Patriarchy, the rule of men over women has been analysed as being kyriearchal[1]. Even most men are oppressed within such a rigid hierarchical structure. Having brought up sons I have witnessed their heartbreak and confusion when their heart wants to connect with the world, but there are so many messages out there for young men trying to forbid it. Forbidding connection leads to having powerful men in our world who think thrusting an expensive rocket into space is a higher priority than saving our fragile blue bead on the necklace of the deep, our planet. Forbidding relationality and vulnerability leads to the rape culture in parliament house and the denial and avoidance of deep shame that comes with it. Layers upon layers of lies. We become less human. Instead of a loving parent, sibling or song we have a king. We build an institution. We construct rules and walls to keep the wrong people out. We use shame and punishment and pomp and ceremony to hide from the emptiness we fear may be at the heart of it all.

We can refuse that.

Vicki and Jane have sensibly provided us with a theme for today “God of tender care, you have loved us into birth.” That image to me sounds more like midwife than king and I am tempted to drop the “g” as we sometimes do and celebrate Christ the kin. Kin not just to you and me, the privileged ones but kin to the refugee and the dispossessed. Kin to the creeks[2] and mountains that make up Country.
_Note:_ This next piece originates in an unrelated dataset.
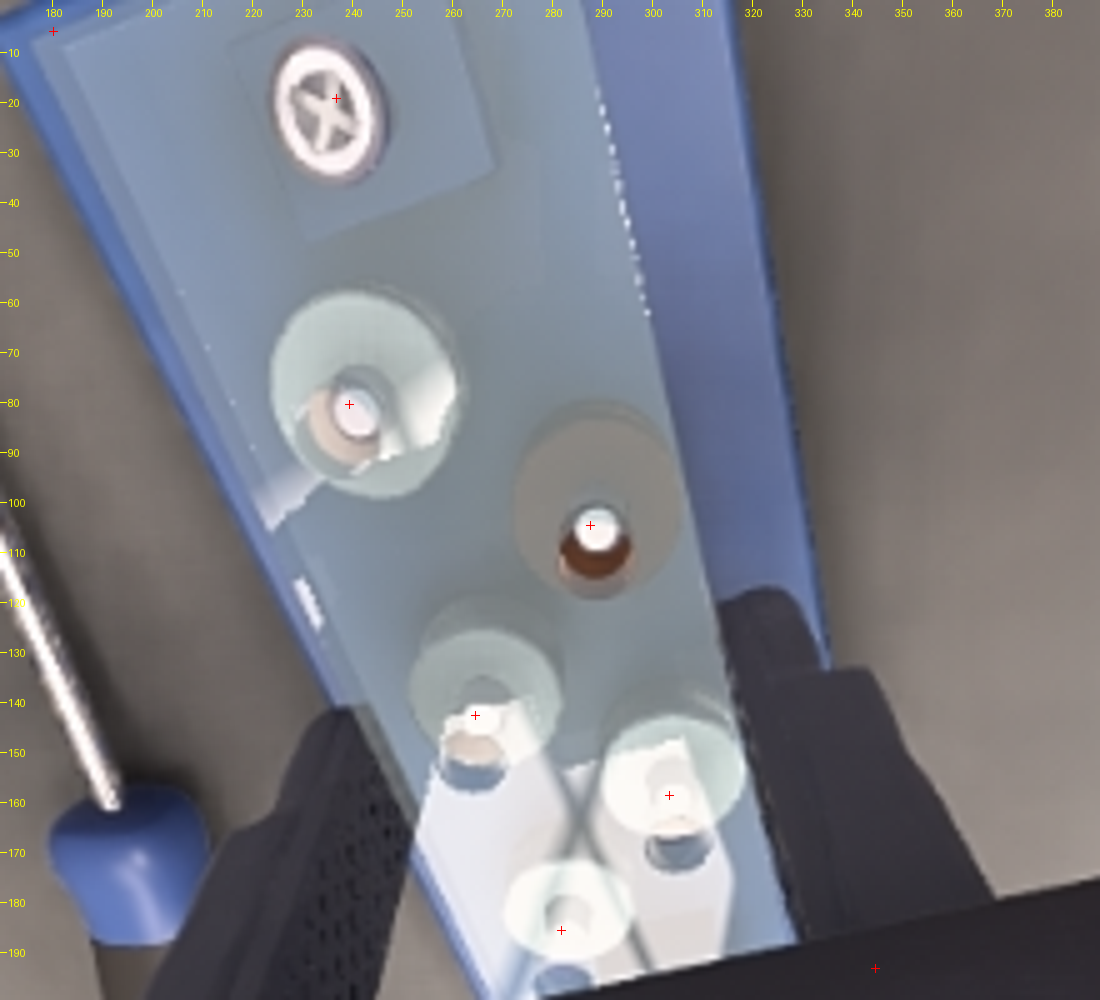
Kin to the butterflies who pollinate the plants so we will still have bread tomorrow. Donna Harraway says that in the face of the way humans have irreparably changed the natural world there is no place for hope OR despair but only for making kin and learning to live wisely without hiding in an innocence that does not convince[3].

Harraway says “make kin”, and talks about string games where many hands have to pass the pattern to each other -watching and trusting, receiving and then relinquishing the shape of the whole. Can I “make kin” anywhere within todays readings?
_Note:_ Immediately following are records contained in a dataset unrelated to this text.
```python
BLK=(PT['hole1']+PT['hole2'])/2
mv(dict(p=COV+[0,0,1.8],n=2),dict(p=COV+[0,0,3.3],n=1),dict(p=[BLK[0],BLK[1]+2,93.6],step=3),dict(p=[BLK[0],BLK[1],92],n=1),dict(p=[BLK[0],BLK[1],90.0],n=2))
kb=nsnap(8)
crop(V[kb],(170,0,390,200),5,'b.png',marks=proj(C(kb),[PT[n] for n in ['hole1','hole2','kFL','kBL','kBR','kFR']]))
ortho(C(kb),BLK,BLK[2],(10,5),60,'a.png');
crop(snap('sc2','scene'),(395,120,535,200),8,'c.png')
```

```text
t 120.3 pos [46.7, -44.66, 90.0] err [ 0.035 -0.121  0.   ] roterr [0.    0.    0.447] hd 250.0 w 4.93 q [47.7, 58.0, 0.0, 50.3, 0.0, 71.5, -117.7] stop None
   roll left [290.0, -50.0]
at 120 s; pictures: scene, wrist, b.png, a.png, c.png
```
The second reading is a beautiful contrast to the first, as a string game, like cat’s cradle it has all the power of juxtaposition and movement. Daniel has taken his substances his vision inducing herbs and is trying to articulate the greatness and exceptionalism of a God who is greater than humans, but lacks the imagination to take this outside of patriarchal fantasies of power over. The hymn discreetly subverts invoking an “Everyday God” a God who makes kin of us, a God who works collaboratively even within their own trinitarian self.

I love that I just used the pronoun “they” for God by the way.

In the gospel we have Pilate, who is only concerned with human, phallocentric politics trying to trip up Jesus who is more of a rebel than even Pilate understands. Jesus comes across as frustrated, “you are reducing me to king, that’s your language, that’s your narrow worldview, it’s not quite what I am claiming” but I’d venture to suggest none of us fully understand any identity claim by Christ. It has to be bigger than this delusional talk of “kings” and “governing” and the trickling down of the practically empty rivers and the hell our govenrments seem intent on building upon the fracked and desolate earth.

Jesus’ body too is fracked and made desolate by the empires of the greed and vanity of men (and let’s be honest given the chance women too can be greedy and vain). Jesus is the land that is burning in the too hot, too dry summer. Jesus is the young shoot hit by a hailstone as large as a golfball. I don’t believe that God will magically make climate change go away, any more than God sent legions of angels to take away the agony of the cross from Jesus.

But stubborn Jesus testifies to the truth and so can we. Everyone who belongs to the truth listens to the truth and so might we. We might call Christ the “king” or “midwife” or “blade of wheat” or “water of life” but the words are our words, we are expressing our own world-view and identity in what we try to limit Jesus to. The Word of God will not play that game with us any more than Jesus did with pilate.

King is a human term, our salvation is not in kings but in the whole truth albeit we can’t grasp the totality of it.


[1] Fiorenza, E. S. (1992). But she said: Feminist practices of biblical interpretation. Beacon Press.

[2] Povinelli, E. A. (2016). Geontologies. Duke University Press.

[3] Haraway, D. J. (2016). staying with the trouble: making kin in the Chthulucene.